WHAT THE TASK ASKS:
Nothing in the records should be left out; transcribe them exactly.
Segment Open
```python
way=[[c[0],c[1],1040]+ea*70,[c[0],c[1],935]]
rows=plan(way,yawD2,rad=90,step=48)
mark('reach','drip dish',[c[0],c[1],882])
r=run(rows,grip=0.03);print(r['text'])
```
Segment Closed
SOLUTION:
```python
way=[[c[0],c[1],1040]+ea*70,[c[0],c[1],935]]
rows=plan(way,yawD2,rad=90,step=48)
mark('reach','drip dish',[c[0],c[1],882])
r=run(rows,grip=0.03);print(r['text'])
```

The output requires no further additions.